From Jesus’s death onwards animal sacrifice was no longer necessary. Jesus had paid the price. We no longer sacrifice animals for our sins and shortfalls. A simple remembrance table is set with the bread and wine as a focus.

God’s message has never changed. He still wants us to do justice, to love kindness and to walk humbly with Him. The only sacrifice that matters to God is the holy gift of humble hearts and lives dedicated to His way of love. We must never lose the power of his LOVE because the CONTEXT has changed, because we have not been affected first hand by the loss of our own children, by the need to kill animals and make sacrifices. We did not see firsthand Jesus dying a painful death.

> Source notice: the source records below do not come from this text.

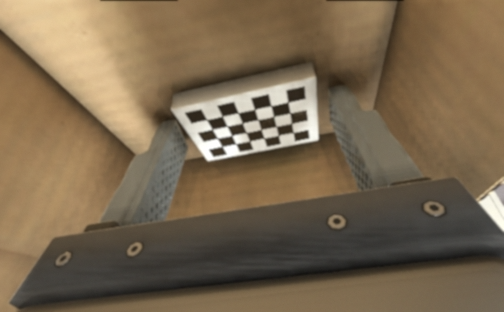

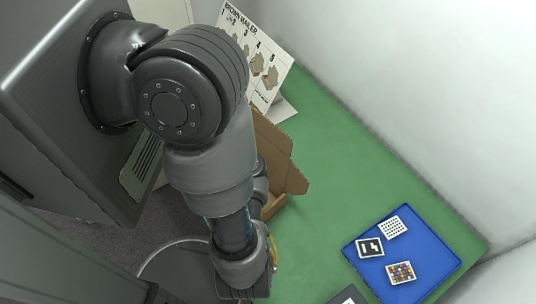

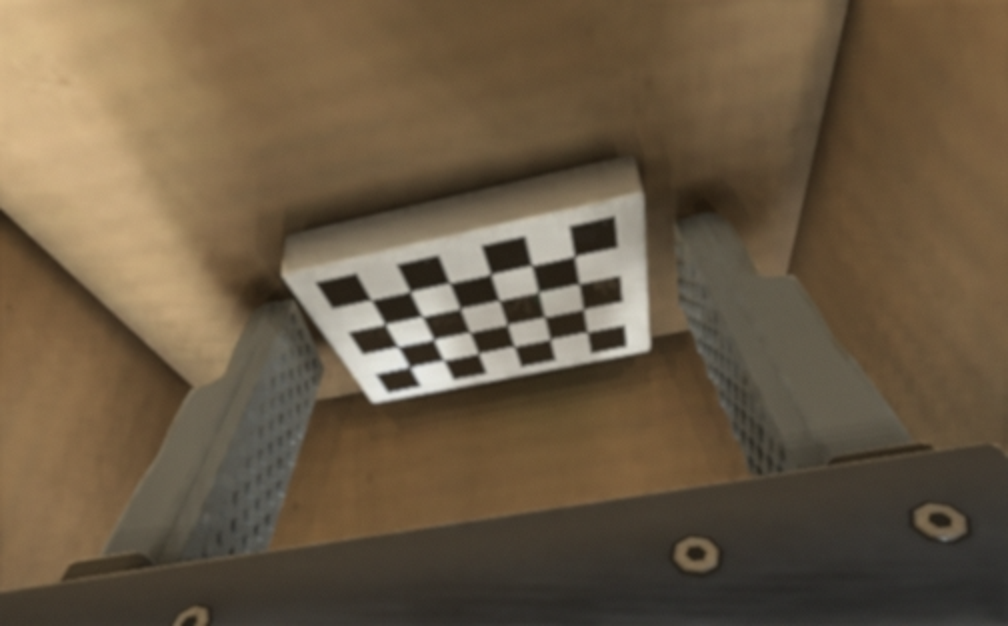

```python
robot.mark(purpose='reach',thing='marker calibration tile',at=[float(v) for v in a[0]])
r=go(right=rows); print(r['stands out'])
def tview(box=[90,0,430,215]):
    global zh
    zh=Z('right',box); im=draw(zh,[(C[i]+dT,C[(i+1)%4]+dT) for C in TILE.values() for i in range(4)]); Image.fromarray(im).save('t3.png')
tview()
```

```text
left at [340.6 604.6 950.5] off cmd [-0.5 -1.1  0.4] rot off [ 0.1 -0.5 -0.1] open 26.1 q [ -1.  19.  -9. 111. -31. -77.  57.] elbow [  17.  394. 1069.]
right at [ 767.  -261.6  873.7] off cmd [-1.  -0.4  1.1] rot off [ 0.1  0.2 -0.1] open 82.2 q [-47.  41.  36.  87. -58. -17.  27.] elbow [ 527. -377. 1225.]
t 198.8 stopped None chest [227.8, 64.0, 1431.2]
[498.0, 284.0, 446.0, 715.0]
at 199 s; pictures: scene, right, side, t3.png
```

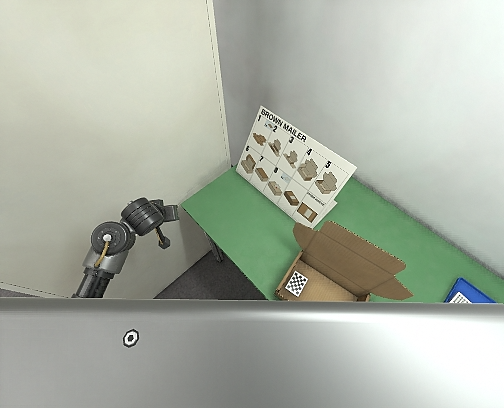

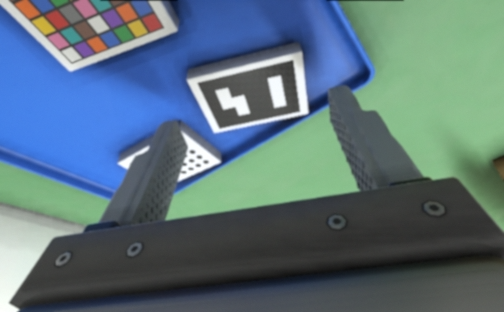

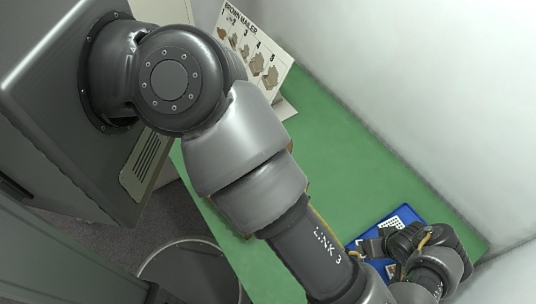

We live in a TIME of RESURRECTION and HOPE. A time where Jesus has paid the heavy price of our shortfall, and we his children no longer have to die, but have new life in HIM. Let us NEVER forget to see this amazing sacrifice through the eyes of a child, who long ago, learned that God’s love is so great that He would replace HIS child, for himself and die a painful death in our stead.  May this Easter not lose its power because of our lack of CONTEXT.